Mas o mais marcante traço de Catherine é sua inabilidade em ler as atitudes de outras pessoas: ela não percebe o relacionamento de Isabella com o irmão mais velho de Henry, James; permite, acidentalmente, que John Thorpe se apaixone por ela; e se deixa amedrontar pelas histórias escabrosas de Henry sobre a abadia. Ela é o tipo de pessoa que quer acreditar em tudo que lhe pareça fascinante e fora do comum. No entanto, o que importa realmente não é quem você é hoje, mas o que você pode se tornar através das experiências que tem. O problema é que é impossível acreditar que a família Thorpe pode se tornar alguma coisa que não seja pior.
Mas talvez um dos aspectos mais interessantes do livro é o marketing, negativo em sua sátira, que ele faz de outro livro. O romance gótico "Os mistérios de Udolpho", escrito pot Ann Radcliff e publicado em 1974, é tão referenciado no livro que quase torna-se um personagem e, como qualquer coisa que se leve demasiado a sério aos olhos de Austen, é ridicularizado. Muitos críticos chegaram à conclusão que o romance de Austen, com sua fama, manteve Udolpho vivo, quando ele deveria ter desaparecido sem deixar traços. Uma coisa é certa: os dois livros são indivisíveis.
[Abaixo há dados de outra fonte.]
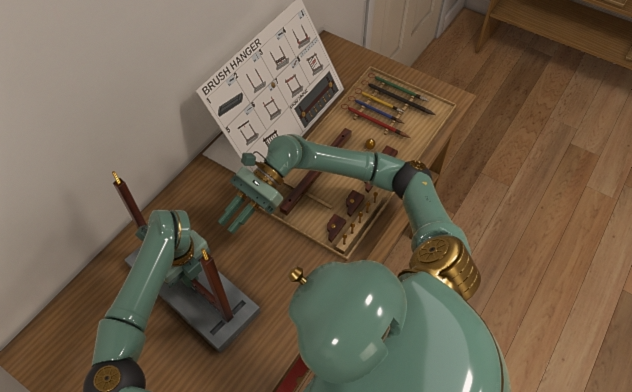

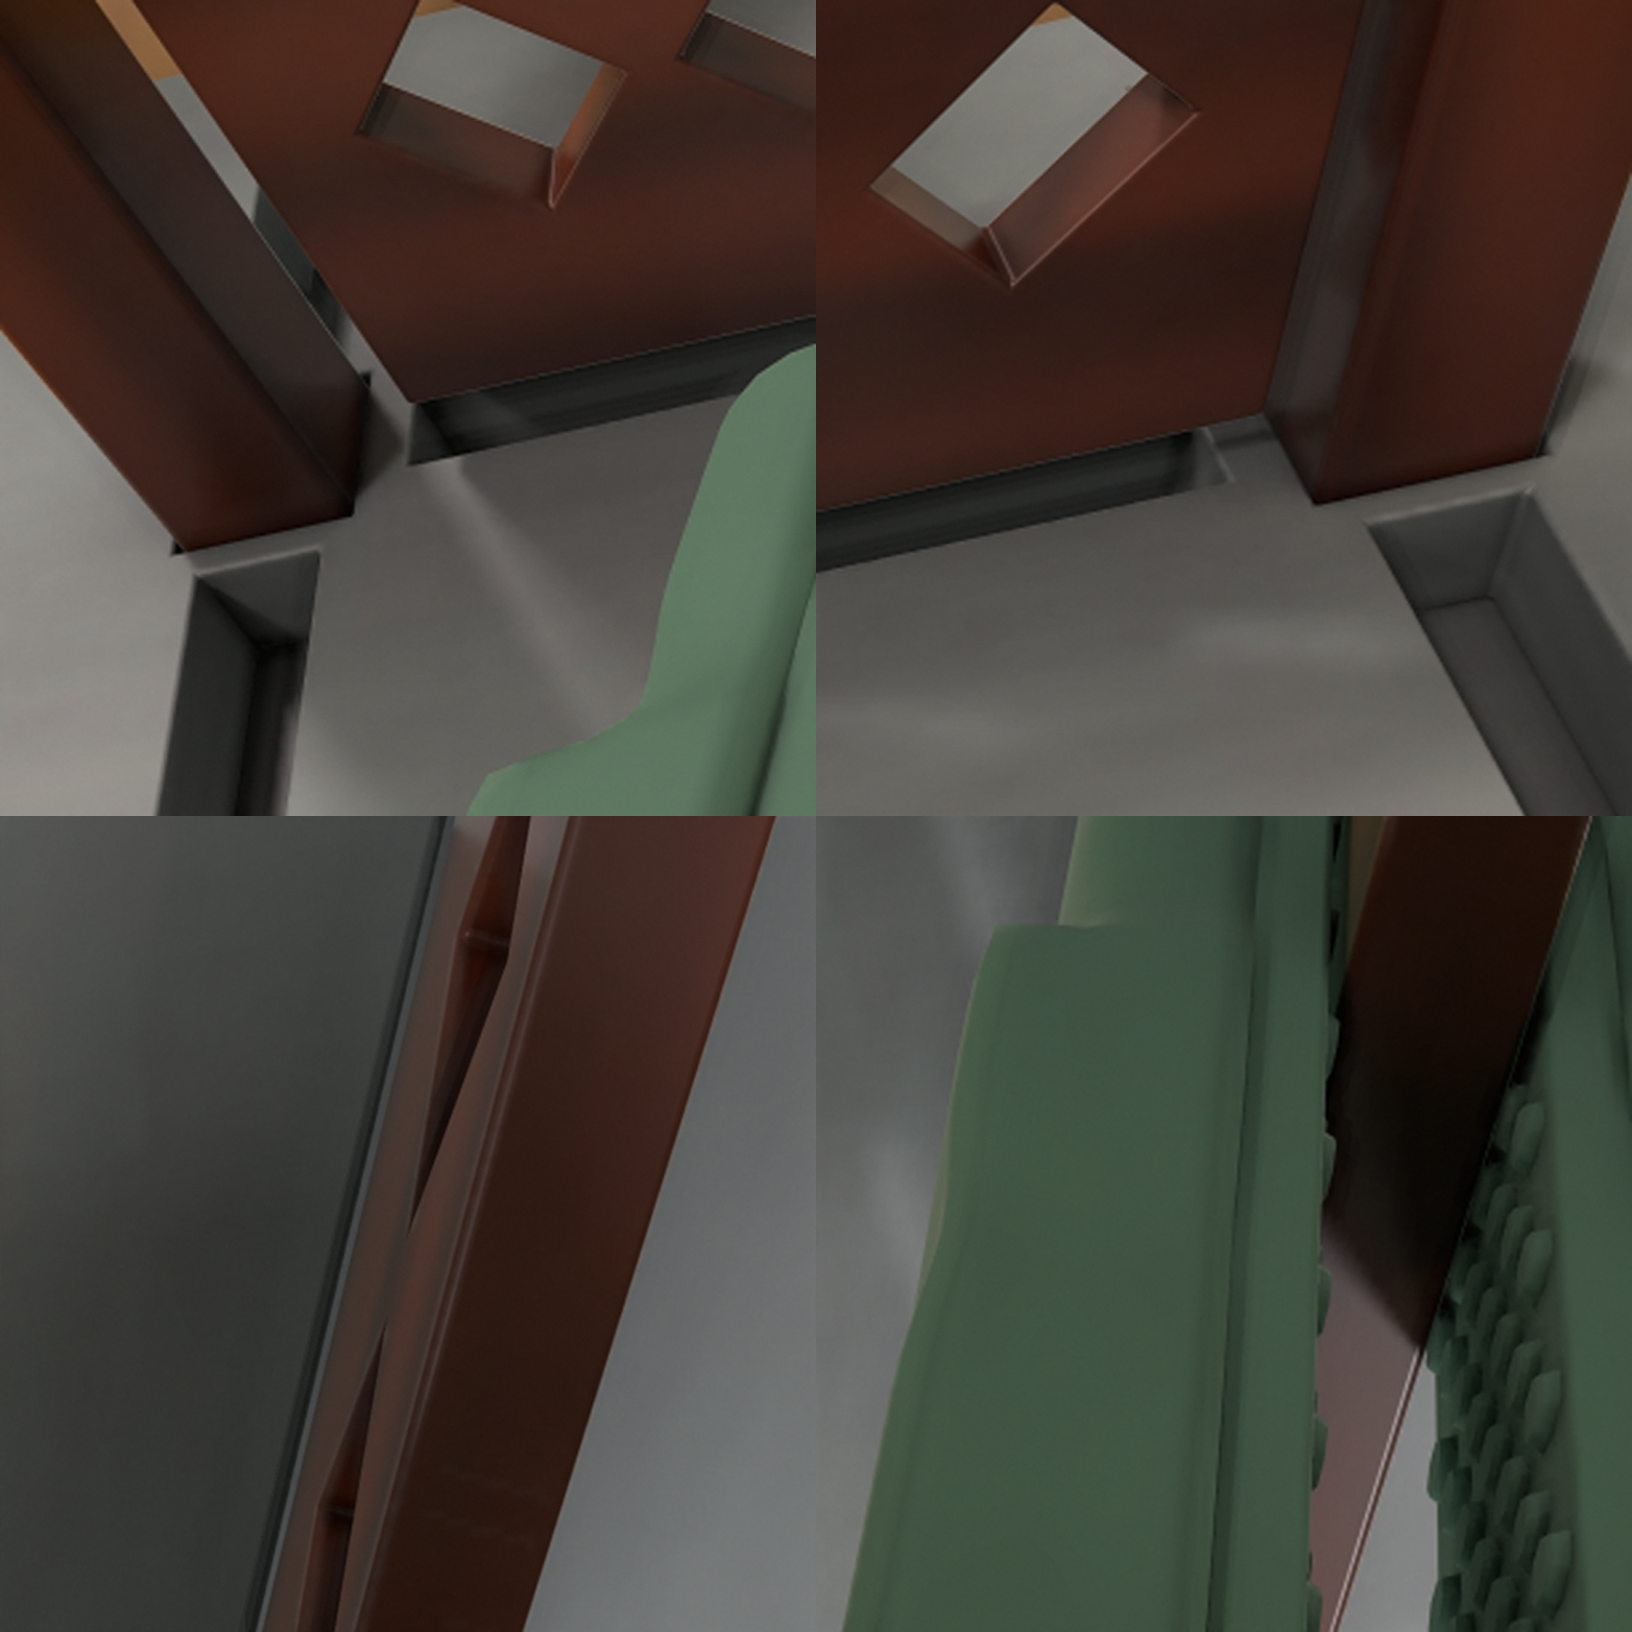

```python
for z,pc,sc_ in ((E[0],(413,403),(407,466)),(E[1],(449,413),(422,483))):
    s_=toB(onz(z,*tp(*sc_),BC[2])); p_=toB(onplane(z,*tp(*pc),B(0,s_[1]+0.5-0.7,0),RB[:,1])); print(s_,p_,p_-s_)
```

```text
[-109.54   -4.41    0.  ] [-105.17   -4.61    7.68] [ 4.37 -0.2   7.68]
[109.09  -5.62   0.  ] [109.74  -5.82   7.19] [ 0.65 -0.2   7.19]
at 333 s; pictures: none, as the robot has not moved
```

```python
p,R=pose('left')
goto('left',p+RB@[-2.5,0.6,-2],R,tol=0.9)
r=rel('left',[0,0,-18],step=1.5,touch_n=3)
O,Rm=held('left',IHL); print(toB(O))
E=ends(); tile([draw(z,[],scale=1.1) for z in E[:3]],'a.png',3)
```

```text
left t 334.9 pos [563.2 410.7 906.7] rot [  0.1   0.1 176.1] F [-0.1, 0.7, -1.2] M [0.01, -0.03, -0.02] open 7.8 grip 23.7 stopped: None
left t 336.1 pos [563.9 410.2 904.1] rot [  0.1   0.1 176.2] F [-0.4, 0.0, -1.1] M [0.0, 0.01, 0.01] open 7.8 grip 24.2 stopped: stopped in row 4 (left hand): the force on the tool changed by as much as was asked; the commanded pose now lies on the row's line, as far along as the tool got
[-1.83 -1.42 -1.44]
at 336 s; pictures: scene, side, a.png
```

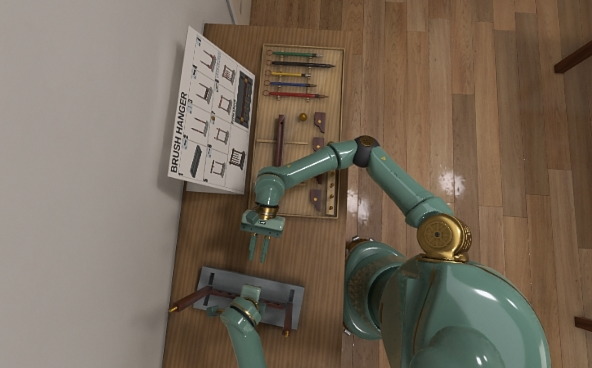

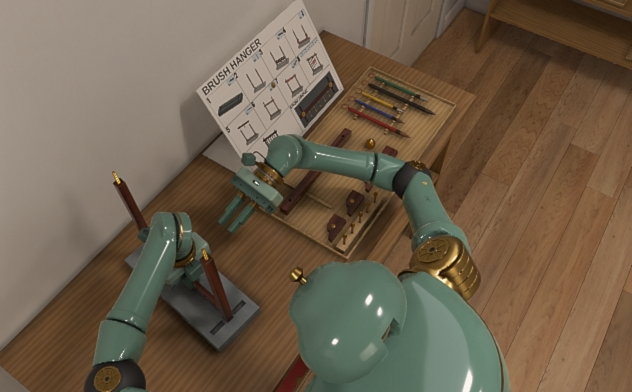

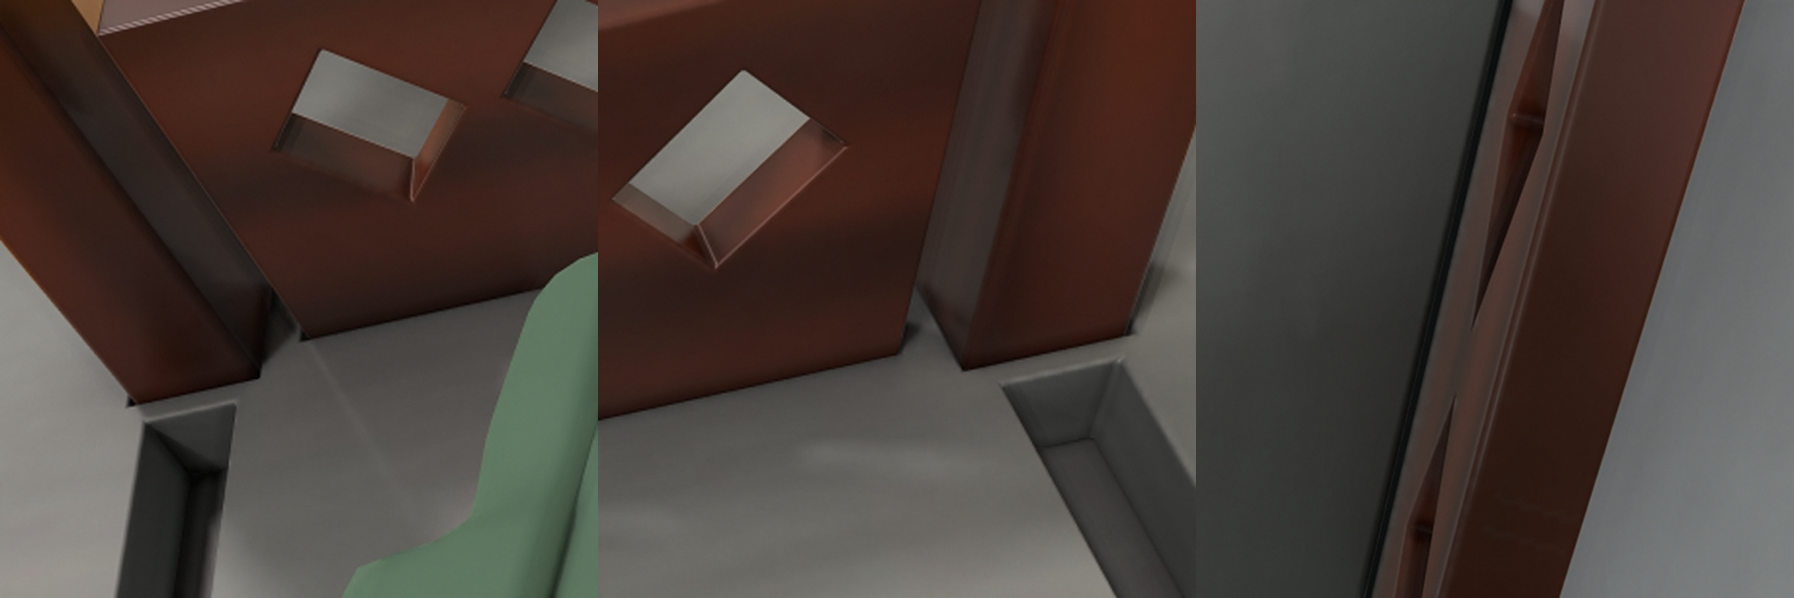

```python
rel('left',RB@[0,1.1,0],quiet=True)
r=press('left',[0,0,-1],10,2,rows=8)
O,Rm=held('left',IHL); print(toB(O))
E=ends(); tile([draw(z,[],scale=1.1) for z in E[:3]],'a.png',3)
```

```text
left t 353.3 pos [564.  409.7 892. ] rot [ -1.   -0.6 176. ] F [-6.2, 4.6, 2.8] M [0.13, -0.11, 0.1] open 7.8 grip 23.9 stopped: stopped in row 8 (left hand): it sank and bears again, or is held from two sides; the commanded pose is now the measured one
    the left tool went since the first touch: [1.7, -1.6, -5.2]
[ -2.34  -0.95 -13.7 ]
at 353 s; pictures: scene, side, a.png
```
Com os comentários autodepreciativos do narrador, a autora encoraja o leitor a ver Northanger Abbey como um romance imperfeito com uma heroína insatisfatória. Sobretudo, é importante perceber que o objetivo da obra não é ser levada a sério, mas satirizar outros autores e membros da sociedade. Este é um livro que fala de livros, escrito por uma amante da ficção, por isso uma certa humildade por parte dela foi inevitável. O romance, porém, pode ser visto pelos mais capciosos como mais que uma bela brincadeira: é o conto juvenil que antecedeu grandes sucessos, é um dos precursores da literatura pós-moderna. Austen apresenta mais que simplesmente sua antipatia trivial por Udolpho. Ela cria uma heroína amável exatamente por sua personalidade anti-heróica. Catherine reflete o inevitável problema que todos os que são leitores desde a infância (e me incluo neste grupo), ou simplesmente todos os jovens imaginativos, tiveram que enfrentar: desapegar-se da ficção e adentrar o mundo real, sujo e genuinamente sinistro da avareza adulta. Talvez Northanger Abbey busque educar seus leitores para que eles abandonem o sensacionalismo para conseguir desfrutar do realismo de romances mais maduros. Independente de seu propósito, a obra é divertida, ainda que absurda.

Vídeo-curiosidades:

Por não ter alcançado a fama de seus sucessores e apesar das muitas peças teatrais, só há duas adaptações cinematográficas da obra: em 1986, na direção de Giles Foster e em 2007, um filme de televisão, um filme de Jon Jones.